Tuesday of the Fifth Week in Ordinary Time

Scripture Readings

I sometimes find myself getting caught up in what I need to do.  With tasks constantly multiplying on ‘to do’ lists, long days, and seemingly never-ending agendas it is often difficult to perceive that God loves me unconditionally.  The first reading for today reminds me that the reason for this lies in the fact that God created me and that what he created he called ‘good’.

As I reflected on the gospel reading in conjunction with Genesis 1 I found that the Pharisees accuse Jesus of eating after not having done his obligatory ceremonial washing before eating with his disciples.  Yet to accuse Jesus of this is ludicrous.  If the Pharisees had known who Jesus truly was they would have understood that he was without sin and therefore required no ceremonial washing.  But what about his disciples?  Didn’t they need to wash before they ate?  Yes, because they are sinful human beings, but no, because they have already entered into the presence of God through their fellowship and friendship with Jesus.  Therefore they do not need to do something more as precondition for doing so.

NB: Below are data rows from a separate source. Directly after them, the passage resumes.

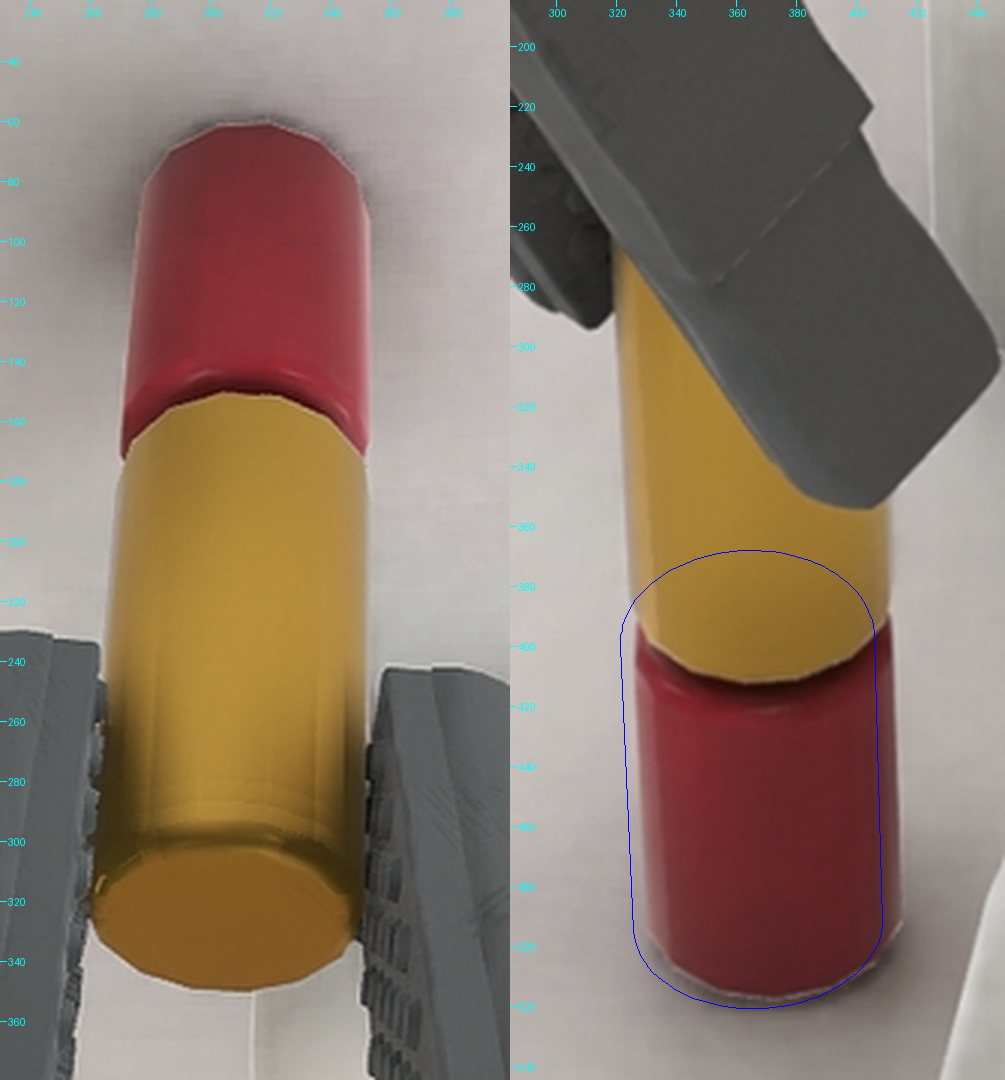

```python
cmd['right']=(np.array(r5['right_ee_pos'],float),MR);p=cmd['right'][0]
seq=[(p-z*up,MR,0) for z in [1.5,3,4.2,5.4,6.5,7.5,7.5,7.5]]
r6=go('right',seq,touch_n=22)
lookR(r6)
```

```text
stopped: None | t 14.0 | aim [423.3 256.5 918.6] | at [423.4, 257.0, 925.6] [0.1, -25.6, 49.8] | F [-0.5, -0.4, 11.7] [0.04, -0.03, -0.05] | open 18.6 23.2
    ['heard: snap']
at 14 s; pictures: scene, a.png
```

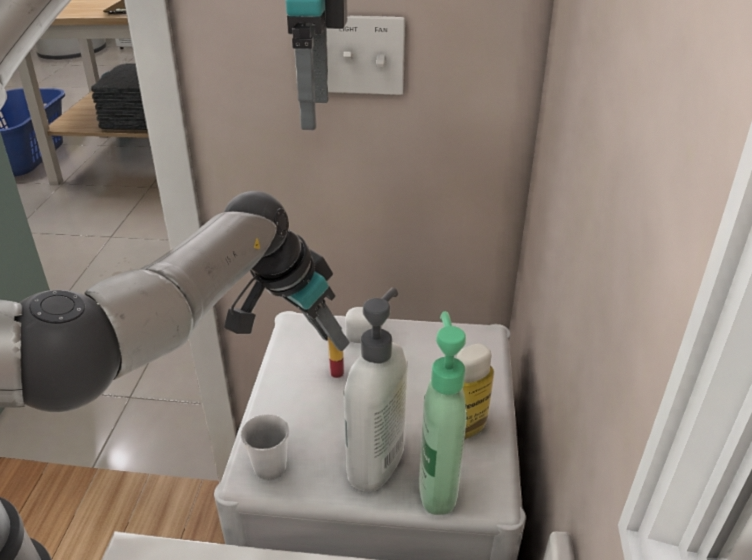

The passage focuses our attention not on the disciples but on the attitude of the Pharisees and their lack of comprehension of deep spiritual truths.  Jesus points out the Pharisees’ inconsistency in following the letter but not the spirit of the law.  In the story, if the Pharisees had stopped to think of God’s loving relationship to God’s creation they would not have made such a big deal about the disciple’s and Jesus’ lack of washing.  And if they had stopped to reflect on this they would have realized that God gave the law through Moses to make his people more loving rather than less.  Instead the Pharisees’ strict adherence to the law was cutting them off from God and from a recognition of God’s love for them and the people around them.  

Genesis 1 reminds us that God created everything good and that human beings are created in God’s image.  In Mark Jesus reminds us that we should be concerned above all with the spirit of the law and not with external rules.  Reading this we should not lose sight of our human sinfulness.  Yet this is not the most fundamental fact about us.  It is an even deeper spiritual truth that we are created in God’s image.

I am reminded to ask myself whether I live daily in the recognition that my life is a gift of God and that I have a duty to look for and honor God’s image in myself and other people.  And reflecting on this, I come to the realization that when I fail to do this I fail to live up to the standard set by Jesus in his daily life.  I recognize that this is a basis for the Christian life.  I will seek to be grateful for God’s love for us and the goodness of creation.